From the Guidelines
For patients with massive pulmonary embolism on anticoagulation therapy, a follow-up CT angiography (CTA) scan is typically recommended after 3-6 months of treatment, as this timing allows for assessment of clot resolution and evaluation for chronic thromboembolic pulmonary hypertension (CTEPH) 1. The decision to rescan should be individualized based on the patient's clinical status and response to anticoagulation.
- Key factors to consider when deciding on the timing of a follow-up CTA scan include the patient's symptoms, hemodynamic stability, and the presence of any new or worsening symptoms such as increased shortness of breath, chest pain, or hemodynamic instability.
- The European Society of Cardiology guidelines suggest that the optimal time point for transitioning from parenteral to oral anticoagulation has not been determined by existing evidence, but should instead be based on clinical judgement 1.
- For patients receiving standard anticoagulation therapy, the 3-6 month timeframe allows sufficient time for clot resolution while providing information to guide treatment duration decisions.
- If the scan shows complete resolution, anticoagulation may be discontinued after completing the planned treatment course, whereas if residual thrombi are present, extended anticoagulation may be warranted.
- The rationale for this timing is that most clot resolution occurs within the first few months of treatment, and earlier scanning may not provide meaningful information about long-term outcomes or the need for extended therapy. Some patients may require earlier rescanning, such as those with new or worsening symptoms, and the decision to rescan should be made on a case-by-case basis, taking into account the individual patient's clinical status and response to anticoagulation 1.
From the Research
Rescan with CTA in Massive Pulmonary Embolism
- The decision to rescan with computed tomography angiography (CTA) in a patient with massive pulmonary embolism (PE) now on anticoagulants depends on several factors, including the patient's clinical stability and the presence of any new or worsening symptoms 2, 3.
- In patients with massive PE, the primary goal is to stabilize the patient and prevent further clot formation, rather than to immediately rescan with CTA 3, 4.

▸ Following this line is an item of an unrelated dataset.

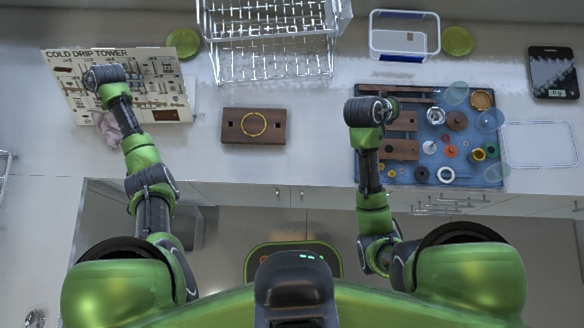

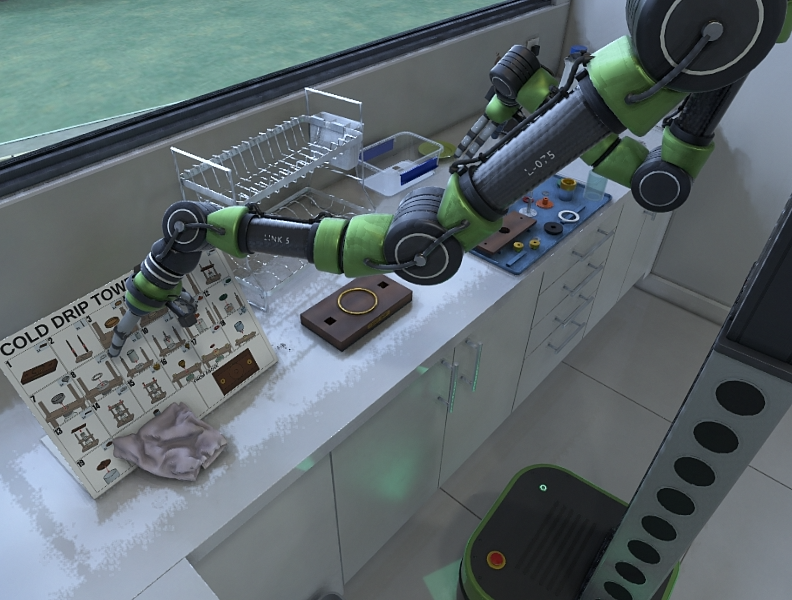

- However, if the patient's condition worsens or if there are concerns about the effectiveness of anticoagulation therapy, a repeat CTA scan may be necessary to assess the extent of the clot and guide further treatment 5, 6.
- The use of CTA scans in patients with massive PE is generally reserved for those who are clinically stable and can tolerate the scan, as well as those who have a high risk of complications or recurrence 2, 3.
Timing of Rescan
- The optimal timing of a rescan with CTA in patients with massive PE is not well established, but it is generally recommended to wait until the patient is clinically stable and any acute symptoms have resolved 3, 4.
- In some cases, a repeat CTA scan may be necessary within 24-48 hours of the initial scan to assess the effectiveness of treatment and guide further management 5, 6.
- However, the decision to rescan should be individualized based on the patient's clinical condition and the presence of any new or worsening symptoms 2, 3.
Considerations for Rescan
- Before rescanning with CTA, it is essential to consider the patient's renal function, as contrast agents used in CTA scans can be nephrotoxic 2, 3.
- Additionally, patients with a history of allergy to contrast agents or those with severe kidney disease may require alternative imaging modalities, such as magnetic resonance angiography (MRA) or ventilation-perfusion scanning 4, 5.
- The use of CTA scans in patients with massive PE should be guided by a multidisciplinary team, including radiologists, cardiologists, and pulmonologists, to ensure that the benefits of the scan outweigh the risks 6.